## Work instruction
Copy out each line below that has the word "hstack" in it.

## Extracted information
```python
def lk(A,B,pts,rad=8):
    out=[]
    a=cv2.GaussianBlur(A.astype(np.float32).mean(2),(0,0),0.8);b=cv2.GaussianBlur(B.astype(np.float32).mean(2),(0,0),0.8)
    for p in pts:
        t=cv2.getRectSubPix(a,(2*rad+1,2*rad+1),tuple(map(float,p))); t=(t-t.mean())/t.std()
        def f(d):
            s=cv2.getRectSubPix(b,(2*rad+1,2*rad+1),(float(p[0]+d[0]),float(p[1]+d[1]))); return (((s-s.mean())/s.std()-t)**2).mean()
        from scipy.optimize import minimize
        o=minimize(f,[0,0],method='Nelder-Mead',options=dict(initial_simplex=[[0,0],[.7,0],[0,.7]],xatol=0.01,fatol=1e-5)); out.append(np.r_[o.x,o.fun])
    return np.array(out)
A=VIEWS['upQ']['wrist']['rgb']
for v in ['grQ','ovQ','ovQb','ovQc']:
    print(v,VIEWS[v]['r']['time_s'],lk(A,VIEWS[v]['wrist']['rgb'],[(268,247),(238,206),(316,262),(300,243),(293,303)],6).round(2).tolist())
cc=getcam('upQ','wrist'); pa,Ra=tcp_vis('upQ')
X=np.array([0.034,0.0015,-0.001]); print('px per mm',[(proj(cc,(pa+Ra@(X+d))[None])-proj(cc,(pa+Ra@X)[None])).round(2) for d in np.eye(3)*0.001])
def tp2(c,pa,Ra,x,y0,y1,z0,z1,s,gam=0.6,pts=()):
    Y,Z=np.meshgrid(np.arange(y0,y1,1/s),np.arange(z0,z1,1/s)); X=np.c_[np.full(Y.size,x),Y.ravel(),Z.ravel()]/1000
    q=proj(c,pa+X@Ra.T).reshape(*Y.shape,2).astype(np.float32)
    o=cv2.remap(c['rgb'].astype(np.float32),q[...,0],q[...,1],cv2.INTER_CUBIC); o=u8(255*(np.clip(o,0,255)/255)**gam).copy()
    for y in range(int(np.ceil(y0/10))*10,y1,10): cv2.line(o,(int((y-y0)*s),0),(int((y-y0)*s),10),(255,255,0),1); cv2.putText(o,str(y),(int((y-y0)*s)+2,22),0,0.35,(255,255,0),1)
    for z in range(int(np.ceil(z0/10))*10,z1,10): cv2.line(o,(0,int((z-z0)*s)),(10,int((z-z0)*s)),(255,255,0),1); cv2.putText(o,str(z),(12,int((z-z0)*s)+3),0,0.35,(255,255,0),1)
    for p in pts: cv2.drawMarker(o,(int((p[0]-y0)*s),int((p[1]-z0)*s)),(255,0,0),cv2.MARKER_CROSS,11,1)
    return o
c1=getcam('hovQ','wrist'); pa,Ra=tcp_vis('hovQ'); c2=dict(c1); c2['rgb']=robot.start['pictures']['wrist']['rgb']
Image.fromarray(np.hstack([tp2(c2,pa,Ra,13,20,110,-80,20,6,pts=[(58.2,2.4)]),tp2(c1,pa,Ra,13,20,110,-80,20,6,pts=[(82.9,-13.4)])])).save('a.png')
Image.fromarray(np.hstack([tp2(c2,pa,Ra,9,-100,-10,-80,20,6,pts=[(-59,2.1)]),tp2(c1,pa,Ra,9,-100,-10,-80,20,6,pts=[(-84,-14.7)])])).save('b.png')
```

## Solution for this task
Image.fromarray(np.hstack([tp2(c2,pa,Ra,13,20,110,-80,20,6,pts=[(58.2,2.4)]),tp2(c1,pa,Ra,13,20,110,-80,20,6,pts=[(82.9,-13.4)])])).save('a.png')
Image.fromarray(np.hstack([tp2(c2,pa,Ra,9,-100,-10,-80,20,6,pts=[(-59,2.1)]),tp2(c1,pa,Ra,9,-100,-10,-80,20,6,pts=[(-84,-14.7)])])).save('b.png')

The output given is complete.